Apesar do corte de quase dez por cento, a Comissão Europeia ainda poderá lançar muitas políticas novas (Green Deal, do produtor ao consumidor, biodiversidade e segurança alimentar) porque serão adicionados cerca de 45 bilhões do fundo de emergência contra a covid-19 para Agricultura. Com isso, a Comissão reconhece que o setor agrícola também pode receber apoio da UE do megafundo econômico de 750 bilhões para a crise da covid.

Existem, porém, condições para a concessão desse dinheiro do corona; não são cheques em branco. Os Estados-membros devem desenhar seus próprios planos de recuperação, mas precisam respeitar as prioridades definidas pela UE, como o clima.

O fato de a Comissão Europeia destinar menos dinheiro para uma política agrícola comum nos próximos anos, segundo a LTO Países Baixos, contraria as ambições sustentáveis que Bruxelas tem. Isso é constatado pela LTO após analisar os planos e documentos europeus. Para o sucesso da sustentabilidade e para proteger a segurança alimentar, a organização agrícola considera que mais investimentos são necessários.

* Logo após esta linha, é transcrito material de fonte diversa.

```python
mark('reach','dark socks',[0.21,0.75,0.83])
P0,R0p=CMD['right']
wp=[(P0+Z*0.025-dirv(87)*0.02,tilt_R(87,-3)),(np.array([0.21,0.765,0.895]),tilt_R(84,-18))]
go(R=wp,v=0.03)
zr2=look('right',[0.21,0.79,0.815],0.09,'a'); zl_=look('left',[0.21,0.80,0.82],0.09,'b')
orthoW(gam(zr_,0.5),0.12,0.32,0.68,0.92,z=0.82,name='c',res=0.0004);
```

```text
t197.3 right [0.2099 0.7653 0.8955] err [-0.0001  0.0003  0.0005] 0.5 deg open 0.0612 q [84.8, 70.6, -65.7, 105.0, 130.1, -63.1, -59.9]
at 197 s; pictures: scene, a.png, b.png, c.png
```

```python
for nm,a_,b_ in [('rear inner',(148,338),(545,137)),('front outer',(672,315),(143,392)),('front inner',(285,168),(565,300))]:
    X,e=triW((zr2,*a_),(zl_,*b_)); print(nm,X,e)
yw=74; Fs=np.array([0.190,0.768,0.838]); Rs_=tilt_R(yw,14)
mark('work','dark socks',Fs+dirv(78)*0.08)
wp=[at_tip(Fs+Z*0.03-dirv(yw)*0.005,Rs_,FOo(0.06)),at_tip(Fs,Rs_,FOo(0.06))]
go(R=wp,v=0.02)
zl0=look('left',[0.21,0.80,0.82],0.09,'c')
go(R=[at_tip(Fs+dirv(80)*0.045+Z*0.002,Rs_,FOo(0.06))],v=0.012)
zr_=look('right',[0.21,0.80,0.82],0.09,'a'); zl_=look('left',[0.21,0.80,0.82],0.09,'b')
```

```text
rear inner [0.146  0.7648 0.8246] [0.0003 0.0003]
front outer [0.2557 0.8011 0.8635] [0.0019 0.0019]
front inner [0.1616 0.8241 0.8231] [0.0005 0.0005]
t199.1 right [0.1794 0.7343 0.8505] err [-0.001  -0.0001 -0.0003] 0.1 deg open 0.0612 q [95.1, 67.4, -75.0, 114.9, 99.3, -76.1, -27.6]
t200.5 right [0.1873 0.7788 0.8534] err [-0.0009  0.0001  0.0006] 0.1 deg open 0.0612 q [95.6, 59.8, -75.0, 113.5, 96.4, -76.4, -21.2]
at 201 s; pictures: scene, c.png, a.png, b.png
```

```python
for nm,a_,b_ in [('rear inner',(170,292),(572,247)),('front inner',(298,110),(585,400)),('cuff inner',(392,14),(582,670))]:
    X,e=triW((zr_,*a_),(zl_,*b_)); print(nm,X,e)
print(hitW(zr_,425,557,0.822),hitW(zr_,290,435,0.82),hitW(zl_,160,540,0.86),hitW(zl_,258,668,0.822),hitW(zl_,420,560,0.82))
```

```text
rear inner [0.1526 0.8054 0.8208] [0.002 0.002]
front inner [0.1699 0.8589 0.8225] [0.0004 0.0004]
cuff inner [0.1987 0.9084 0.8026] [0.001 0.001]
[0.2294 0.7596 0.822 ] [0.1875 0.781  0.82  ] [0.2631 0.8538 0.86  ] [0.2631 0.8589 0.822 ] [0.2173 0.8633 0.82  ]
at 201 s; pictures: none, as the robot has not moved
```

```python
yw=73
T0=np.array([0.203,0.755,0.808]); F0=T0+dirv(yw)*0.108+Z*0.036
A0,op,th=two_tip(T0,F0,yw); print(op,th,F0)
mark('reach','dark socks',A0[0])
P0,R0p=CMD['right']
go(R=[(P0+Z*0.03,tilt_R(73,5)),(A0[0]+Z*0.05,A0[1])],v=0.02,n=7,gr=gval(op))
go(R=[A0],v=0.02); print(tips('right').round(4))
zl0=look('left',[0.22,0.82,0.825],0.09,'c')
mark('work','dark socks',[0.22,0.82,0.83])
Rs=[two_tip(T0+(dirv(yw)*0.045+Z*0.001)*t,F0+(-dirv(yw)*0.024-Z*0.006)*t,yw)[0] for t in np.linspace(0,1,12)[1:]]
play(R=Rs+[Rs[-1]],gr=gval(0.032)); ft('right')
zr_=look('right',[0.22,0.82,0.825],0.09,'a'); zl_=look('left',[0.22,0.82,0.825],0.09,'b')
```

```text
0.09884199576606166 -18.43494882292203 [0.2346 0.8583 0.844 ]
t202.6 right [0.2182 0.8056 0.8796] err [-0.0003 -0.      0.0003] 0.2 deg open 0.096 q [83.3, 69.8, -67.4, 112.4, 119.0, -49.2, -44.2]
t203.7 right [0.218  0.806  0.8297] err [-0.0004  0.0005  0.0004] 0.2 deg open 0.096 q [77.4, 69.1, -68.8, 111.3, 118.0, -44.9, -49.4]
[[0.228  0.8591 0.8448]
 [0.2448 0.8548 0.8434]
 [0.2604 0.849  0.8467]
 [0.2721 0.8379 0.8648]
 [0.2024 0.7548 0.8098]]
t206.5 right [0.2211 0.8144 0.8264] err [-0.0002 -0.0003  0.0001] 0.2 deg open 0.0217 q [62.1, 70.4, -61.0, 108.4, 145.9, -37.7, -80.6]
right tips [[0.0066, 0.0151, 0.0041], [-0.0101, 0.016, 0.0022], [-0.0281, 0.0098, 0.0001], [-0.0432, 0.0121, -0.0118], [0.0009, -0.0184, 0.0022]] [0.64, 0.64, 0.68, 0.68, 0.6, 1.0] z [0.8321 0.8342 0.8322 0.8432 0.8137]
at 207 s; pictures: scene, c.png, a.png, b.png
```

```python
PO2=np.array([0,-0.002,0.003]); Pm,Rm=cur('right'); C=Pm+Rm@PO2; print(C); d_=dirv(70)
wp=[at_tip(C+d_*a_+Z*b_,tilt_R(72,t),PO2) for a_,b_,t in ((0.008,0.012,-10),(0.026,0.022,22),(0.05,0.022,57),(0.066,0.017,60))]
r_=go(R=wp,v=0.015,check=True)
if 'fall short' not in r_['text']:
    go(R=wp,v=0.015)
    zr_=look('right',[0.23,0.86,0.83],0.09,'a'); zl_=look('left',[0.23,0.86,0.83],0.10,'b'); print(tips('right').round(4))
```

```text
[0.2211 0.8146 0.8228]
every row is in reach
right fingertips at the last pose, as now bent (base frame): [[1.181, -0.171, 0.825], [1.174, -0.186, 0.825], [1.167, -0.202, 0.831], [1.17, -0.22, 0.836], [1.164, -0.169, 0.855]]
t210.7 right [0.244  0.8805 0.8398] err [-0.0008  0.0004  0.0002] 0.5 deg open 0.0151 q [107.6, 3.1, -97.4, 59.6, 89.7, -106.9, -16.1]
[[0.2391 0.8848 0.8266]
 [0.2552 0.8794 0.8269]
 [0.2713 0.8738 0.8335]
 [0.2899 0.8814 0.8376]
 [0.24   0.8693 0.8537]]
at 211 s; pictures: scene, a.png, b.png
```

A organização de interesses chama os planos de “ambiciosos”, mas considera que as “profundas ambições europeias de sustentabilidade” são “contraditórias com o orçamento em redução da PAC”. É difícil explicar que a Comissão Europeia demande mais, mas oferece estruturalmente menos em troca, afirma a LTO.

A Boerenbond belga também analisa o projeto com grande criticismo. “O orçamento agrícola foi enfraquecido. Sob aumentos cosméticos permanece um corte assustador de dez por cento. A segurança alimentar e a maior sustentabilidade da agricultura precisam de investimentos adicionais”, afirma a Boerenbond. A associação estudou minuciosamente a nova proposta da Comissão Europeia, mas não está satisfeita com os valores destinados à agricultura.

A organização agrícola belga destaca que a crise da covid evidenciou que a segurança e a disponibilidade alimentar dentro da UE não são garantidas. Ao mesmo tempo, vê que as ambições ecológicas para agricultura e horticultura estão aumentando com o lançamento das estratégias europeias de biodiversidade e “do produtor ao consumidor”.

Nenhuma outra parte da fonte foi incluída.